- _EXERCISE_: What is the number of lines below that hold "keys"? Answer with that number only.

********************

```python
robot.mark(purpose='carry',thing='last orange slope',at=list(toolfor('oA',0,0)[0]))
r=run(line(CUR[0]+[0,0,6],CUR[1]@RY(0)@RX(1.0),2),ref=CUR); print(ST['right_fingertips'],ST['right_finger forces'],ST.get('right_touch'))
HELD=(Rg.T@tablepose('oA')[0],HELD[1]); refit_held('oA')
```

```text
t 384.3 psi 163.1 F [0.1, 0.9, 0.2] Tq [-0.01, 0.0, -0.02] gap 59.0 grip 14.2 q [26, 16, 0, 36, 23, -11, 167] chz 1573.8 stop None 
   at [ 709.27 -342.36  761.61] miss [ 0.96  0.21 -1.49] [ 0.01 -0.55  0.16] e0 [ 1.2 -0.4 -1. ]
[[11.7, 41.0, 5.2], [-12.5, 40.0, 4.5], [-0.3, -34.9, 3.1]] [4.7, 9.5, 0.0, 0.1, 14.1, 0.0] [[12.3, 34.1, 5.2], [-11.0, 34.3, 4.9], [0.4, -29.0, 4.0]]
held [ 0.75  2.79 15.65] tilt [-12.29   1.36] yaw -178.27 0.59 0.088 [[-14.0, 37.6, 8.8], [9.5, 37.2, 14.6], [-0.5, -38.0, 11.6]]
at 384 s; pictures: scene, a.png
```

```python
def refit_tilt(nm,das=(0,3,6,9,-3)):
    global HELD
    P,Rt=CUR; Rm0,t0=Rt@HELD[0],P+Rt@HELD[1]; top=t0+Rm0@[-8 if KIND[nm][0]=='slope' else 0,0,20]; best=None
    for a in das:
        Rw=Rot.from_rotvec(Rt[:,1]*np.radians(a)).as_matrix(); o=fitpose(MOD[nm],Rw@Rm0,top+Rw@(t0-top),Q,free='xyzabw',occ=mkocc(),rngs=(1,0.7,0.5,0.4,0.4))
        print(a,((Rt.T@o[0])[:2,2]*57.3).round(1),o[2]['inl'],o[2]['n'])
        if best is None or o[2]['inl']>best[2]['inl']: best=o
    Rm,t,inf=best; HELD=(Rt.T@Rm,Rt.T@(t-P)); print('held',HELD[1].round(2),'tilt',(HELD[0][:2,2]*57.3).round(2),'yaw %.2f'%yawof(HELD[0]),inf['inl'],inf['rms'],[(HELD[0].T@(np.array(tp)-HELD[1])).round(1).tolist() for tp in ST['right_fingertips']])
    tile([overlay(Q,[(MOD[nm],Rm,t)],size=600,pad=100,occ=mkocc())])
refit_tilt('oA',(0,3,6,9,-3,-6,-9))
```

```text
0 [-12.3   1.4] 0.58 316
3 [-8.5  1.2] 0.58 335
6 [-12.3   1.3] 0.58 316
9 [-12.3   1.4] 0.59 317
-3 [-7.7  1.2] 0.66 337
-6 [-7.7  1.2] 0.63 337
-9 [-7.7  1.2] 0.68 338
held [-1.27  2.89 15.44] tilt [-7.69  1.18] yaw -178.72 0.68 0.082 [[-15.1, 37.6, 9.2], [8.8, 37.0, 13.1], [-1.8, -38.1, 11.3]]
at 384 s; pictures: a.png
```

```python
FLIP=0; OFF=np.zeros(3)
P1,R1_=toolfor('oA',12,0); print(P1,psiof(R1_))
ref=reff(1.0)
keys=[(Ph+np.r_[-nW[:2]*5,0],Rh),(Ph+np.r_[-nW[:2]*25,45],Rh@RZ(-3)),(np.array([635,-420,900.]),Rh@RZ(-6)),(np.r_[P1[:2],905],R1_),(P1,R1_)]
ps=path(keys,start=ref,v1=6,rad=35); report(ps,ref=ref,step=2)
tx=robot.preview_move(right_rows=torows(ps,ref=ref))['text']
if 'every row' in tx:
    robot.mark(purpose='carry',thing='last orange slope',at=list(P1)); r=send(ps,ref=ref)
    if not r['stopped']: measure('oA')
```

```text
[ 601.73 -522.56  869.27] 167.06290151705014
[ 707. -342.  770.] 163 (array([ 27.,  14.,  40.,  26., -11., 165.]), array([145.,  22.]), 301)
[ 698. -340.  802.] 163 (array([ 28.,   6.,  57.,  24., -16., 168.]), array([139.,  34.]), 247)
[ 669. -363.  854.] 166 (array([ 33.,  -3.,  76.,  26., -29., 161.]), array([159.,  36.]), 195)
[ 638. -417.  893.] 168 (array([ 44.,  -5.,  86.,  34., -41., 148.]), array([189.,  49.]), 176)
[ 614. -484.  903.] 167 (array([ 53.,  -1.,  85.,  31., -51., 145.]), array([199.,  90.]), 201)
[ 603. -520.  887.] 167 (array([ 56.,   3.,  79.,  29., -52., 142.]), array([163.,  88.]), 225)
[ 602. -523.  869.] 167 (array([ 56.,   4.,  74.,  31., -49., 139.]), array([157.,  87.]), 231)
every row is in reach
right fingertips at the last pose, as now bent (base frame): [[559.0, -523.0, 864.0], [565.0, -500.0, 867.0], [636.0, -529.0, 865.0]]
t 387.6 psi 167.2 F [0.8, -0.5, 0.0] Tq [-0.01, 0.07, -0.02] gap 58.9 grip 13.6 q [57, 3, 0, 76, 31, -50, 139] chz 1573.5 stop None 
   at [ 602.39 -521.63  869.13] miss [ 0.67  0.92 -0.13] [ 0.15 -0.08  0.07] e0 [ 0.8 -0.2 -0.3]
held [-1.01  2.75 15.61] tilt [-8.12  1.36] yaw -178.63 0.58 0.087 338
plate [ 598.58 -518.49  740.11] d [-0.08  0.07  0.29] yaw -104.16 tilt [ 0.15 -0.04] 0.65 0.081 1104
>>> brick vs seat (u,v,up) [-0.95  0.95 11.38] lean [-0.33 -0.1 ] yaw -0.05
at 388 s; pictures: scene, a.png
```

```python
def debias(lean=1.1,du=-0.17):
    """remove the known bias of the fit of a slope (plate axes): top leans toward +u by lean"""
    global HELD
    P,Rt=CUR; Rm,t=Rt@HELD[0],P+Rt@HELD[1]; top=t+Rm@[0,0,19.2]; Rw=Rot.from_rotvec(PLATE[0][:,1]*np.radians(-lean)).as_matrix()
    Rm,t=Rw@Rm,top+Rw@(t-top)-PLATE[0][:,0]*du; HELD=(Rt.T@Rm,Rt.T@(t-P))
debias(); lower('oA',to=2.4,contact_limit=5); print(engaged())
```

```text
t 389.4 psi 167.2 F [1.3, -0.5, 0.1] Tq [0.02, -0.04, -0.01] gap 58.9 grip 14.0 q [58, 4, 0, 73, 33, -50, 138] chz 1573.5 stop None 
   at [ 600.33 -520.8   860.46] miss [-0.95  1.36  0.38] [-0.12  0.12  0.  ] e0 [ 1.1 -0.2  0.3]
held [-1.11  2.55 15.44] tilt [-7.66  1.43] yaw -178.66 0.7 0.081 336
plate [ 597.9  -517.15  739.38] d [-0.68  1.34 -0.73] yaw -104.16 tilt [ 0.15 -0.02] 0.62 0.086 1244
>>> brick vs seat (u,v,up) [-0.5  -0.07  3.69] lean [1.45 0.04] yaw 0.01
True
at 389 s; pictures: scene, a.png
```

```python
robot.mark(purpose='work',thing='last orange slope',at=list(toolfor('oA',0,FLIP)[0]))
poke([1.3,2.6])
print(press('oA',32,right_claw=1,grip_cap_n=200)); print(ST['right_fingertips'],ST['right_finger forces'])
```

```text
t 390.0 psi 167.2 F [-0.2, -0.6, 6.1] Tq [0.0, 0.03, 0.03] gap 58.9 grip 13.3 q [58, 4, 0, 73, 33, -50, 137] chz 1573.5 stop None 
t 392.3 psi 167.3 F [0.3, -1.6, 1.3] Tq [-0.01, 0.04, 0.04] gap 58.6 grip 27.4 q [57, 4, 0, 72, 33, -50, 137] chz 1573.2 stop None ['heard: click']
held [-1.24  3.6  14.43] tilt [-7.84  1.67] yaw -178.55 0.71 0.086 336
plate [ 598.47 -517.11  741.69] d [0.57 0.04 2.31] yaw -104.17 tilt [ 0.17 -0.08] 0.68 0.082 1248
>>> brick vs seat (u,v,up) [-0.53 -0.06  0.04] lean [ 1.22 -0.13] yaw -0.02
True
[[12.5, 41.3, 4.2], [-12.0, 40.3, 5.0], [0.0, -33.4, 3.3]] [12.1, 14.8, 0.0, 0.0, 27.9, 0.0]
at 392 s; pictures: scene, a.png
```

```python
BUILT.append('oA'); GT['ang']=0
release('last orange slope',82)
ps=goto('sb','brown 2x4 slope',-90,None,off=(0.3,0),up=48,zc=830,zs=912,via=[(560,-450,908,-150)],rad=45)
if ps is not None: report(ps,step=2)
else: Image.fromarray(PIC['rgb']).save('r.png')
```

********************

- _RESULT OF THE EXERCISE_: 2